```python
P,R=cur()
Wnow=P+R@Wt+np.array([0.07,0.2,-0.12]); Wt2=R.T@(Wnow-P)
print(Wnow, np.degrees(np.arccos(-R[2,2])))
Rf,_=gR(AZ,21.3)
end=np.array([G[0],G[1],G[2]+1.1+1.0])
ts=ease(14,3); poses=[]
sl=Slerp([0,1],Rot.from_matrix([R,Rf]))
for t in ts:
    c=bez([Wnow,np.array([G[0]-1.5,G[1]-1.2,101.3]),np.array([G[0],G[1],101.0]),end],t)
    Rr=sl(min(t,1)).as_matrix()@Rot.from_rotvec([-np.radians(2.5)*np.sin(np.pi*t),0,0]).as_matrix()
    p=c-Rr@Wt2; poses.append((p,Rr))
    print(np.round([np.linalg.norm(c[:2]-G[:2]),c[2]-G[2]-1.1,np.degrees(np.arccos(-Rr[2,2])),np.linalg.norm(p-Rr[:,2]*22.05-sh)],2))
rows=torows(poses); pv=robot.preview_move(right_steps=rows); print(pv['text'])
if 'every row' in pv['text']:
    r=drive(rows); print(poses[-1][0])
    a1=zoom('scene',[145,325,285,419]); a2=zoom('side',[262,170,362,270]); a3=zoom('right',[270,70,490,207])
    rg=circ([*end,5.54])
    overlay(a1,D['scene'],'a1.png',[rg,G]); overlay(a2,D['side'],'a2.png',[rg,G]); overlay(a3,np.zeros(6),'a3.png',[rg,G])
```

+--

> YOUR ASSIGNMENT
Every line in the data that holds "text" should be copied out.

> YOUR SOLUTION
rows=torows(poses); pv=robot.preview_move(right_steps=rows); print(pv['text'])
if 'every row' in pv['text']:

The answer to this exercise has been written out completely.